Another Year (Limited Release Date: 10-29-2010)

        Early on in Another Year, a character is asked about changes in her life, and succinctly answers, without the smallest morsel of joy in her eyes, "Nothing ever changes." The quote stands out because it's the last words uttered in the film by the great British Thespian Imelda Staunton, but it's more than that. It's one of those rare lines that defines the movie it's in, both in the ways that it's completely true, and glaringly false.

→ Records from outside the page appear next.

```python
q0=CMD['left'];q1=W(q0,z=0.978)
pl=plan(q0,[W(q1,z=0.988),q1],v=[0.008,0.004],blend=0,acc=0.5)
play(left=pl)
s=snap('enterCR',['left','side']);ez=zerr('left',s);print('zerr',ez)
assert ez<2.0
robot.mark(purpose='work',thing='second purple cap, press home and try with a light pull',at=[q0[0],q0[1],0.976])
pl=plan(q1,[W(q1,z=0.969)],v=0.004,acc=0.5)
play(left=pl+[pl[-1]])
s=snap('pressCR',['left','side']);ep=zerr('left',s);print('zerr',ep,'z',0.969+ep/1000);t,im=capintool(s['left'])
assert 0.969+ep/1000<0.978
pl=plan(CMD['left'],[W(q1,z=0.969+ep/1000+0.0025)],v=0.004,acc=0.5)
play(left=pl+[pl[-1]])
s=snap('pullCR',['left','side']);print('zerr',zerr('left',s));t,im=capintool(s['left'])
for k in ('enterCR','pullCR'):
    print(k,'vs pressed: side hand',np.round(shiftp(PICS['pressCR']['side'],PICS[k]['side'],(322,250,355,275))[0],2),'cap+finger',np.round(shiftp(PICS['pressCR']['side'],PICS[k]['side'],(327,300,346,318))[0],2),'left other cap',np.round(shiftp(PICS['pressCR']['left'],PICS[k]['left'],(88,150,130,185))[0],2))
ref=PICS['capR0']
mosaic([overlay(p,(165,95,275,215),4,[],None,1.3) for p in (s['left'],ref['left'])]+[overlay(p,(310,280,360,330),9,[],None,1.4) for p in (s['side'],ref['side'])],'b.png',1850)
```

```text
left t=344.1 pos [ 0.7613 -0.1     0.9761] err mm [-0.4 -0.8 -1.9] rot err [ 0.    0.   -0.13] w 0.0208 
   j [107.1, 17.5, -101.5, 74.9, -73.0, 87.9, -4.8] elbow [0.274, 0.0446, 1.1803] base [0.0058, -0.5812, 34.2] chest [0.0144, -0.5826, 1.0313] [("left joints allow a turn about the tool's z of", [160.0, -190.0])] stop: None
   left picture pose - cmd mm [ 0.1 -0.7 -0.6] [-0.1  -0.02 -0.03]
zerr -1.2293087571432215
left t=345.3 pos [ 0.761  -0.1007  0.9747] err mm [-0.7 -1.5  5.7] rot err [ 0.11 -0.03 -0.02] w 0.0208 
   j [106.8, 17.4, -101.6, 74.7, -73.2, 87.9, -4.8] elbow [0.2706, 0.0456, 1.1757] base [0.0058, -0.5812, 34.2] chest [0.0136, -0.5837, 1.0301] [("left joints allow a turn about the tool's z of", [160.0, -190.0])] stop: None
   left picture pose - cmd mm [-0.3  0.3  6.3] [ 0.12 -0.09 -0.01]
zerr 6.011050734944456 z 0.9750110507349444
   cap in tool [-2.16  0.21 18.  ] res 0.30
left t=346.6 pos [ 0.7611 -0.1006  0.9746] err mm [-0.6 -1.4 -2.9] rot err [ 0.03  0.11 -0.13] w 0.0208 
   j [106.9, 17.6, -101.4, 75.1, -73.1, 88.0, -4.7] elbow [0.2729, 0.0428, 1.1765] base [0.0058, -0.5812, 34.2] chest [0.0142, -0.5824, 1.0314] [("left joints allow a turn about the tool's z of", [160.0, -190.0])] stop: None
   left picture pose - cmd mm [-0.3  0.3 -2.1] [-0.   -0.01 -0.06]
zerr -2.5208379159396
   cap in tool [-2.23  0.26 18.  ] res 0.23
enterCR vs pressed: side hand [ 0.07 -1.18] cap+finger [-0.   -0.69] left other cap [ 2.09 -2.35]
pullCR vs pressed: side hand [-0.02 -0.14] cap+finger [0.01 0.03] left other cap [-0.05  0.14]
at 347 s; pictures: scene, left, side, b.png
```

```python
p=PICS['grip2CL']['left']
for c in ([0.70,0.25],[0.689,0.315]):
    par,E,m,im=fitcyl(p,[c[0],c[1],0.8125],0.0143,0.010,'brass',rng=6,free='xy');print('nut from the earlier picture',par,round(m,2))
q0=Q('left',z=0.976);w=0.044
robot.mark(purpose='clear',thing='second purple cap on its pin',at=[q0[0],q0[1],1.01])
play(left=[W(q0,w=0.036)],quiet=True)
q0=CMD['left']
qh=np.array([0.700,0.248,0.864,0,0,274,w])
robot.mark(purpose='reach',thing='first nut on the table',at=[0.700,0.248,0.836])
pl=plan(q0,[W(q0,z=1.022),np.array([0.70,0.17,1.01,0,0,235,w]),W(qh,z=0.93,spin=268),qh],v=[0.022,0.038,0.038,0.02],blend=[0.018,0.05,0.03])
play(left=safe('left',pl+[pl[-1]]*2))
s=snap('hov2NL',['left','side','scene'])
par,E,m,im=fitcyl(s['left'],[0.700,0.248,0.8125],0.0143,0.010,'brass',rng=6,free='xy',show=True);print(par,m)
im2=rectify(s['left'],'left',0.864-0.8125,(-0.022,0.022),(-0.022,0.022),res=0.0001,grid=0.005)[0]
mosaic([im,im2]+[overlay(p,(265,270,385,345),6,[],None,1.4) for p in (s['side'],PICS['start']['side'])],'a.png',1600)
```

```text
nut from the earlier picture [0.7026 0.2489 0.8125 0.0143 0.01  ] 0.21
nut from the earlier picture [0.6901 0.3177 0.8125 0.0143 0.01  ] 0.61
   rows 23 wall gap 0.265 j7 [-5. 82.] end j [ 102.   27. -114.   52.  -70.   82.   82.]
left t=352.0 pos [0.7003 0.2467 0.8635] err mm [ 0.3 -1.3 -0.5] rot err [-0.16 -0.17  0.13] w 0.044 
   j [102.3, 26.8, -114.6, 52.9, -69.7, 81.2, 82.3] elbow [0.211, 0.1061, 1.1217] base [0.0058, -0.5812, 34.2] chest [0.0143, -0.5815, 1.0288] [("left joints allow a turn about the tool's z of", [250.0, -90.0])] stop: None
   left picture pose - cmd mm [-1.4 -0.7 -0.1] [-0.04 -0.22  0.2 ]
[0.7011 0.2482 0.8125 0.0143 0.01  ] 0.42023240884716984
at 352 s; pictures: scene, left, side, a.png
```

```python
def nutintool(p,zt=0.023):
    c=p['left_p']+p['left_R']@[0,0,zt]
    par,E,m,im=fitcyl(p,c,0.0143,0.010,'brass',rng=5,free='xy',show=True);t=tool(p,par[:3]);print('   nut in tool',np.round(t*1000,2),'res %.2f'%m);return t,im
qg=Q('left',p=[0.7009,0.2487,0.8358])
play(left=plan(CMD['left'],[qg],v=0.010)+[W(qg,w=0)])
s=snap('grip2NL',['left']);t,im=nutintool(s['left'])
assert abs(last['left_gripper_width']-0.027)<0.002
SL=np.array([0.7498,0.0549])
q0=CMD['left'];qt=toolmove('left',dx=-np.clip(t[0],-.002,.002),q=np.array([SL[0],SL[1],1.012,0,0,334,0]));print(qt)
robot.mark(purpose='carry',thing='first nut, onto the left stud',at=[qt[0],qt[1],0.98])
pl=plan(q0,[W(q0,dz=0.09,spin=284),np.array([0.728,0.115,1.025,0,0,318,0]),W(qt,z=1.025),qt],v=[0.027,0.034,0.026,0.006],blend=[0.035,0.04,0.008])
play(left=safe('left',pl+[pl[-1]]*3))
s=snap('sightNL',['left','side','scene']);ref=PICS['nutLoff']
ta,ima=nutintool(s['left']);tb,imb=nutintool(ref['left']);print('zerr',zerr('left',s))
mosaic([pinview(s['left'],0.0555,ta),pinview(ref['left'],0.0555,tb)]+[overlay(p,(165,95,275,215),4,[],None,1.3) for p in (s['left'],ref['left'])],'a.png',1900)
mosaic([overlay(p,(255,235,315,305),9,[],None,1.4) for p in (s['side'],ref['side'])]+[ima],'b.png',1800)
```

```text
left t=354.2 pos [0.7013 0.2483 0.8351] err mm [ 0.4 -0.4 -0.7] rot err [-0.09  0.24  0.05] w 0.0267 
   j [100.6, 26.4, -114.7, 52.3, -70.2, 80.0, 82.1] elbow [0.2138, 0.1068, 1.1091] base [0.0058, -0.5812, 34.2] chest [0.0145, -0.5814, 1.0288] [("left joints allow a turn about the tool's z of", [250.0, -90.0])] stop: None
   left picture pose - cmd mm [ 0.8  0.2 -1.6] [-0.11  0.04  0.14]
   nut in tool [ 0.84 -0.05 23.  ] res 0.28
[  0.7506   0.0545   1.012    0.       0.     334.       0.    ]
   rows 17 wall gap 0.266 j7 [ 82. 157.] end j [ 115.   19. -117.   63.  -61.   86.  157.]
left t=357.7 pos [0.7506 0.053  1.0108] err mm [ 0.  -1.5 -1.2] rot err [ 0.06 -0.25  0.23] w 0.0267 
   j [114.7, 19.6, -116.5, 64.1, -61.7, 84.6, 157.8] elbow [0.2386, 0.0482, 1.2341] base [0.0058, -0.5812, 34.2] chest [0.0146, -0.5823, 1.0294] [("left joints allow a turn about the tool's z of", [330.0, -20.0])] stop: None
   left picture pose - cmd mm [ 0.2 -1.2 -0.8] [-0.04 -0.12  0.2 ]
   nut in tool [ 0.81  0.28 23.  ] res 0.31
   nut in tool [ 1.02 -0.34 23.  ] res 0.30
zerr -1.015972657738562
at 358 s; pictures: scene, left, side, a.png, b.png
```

        The latest offering from writer/director Mike Leigh revolves around an aging couple named Tom and Gerri (Jim Broadbent and Ruth Sheen, respectively), gracefully moving towards the twilight of their lives while oozing genuine contentment at every turn. Despite having seemingly found the key to happiness themselves, the two are surrounded by friends and family who stack one self-destructive tendency on top of another. The movie is sectioned off into four parts, each representing a season, each revealing what has changed with each character, and, more importantly, what has not.

        Another Year is the only movie to receive a Best Screenplay Nomination at this year's Oscars without securing a Best Picture nod, and it's easy to see why it snuck in. Leigh is simply beyond compare when it comes to creating fully-realized characters, both his pen and his rapport with actors resulting in no fewer than nine memorable personalities. The movie is primarily composed of people just sitting, and having commonplace conversations, so while not much happens in the way of events, Leigh has ample time let each of his characters tell their own story, and his actors are more than up to it.

        Though Tom and Gerri are certainly at the center of the movie, it's hard not to feel like Mary (Lesley Manville), their motor-mouth, wino friend, is the main character for lengthy stretches, if only because her train-wreck is so eye-catching. Each scene she enters is full of characters biting their tongues, and making knowing glances across the room while she isn't looking. We've all had a friend like her: endlessly eager to gain the spotlight, insecurities visible from space. A lot has been made of her performance, some calling it over-acting, and others referring to her as a revelation. I tend to lean towards the former, but I think that both sides have to concede that the other is on to something. Peter Wight and David Bradley also deliver stand-out performances, but name-checking anyone in a movie so stuffed with great acting almost seems beside the point.

        To those afraid of spending two hours with a bunch of old British people: Your fears just might be valid. It's a slow movie, and will likely only be appreciated by those who enjoy that sort of thing, as some stretches of dialogue are more inspired than others, and they all go on for quite some time. But for those with the patience, Another Year is filled to the brim with perfectly observed moments, its humanity and realism never in question for a moment. Leigh has obviously become wise with age, and his understanding of what defines people and makes them tick is simply otherworldly. It's glacial pace might not make it the best pick for an all-night movie marathon, but for anyone even the slightest bit interested in character development, this one is a must.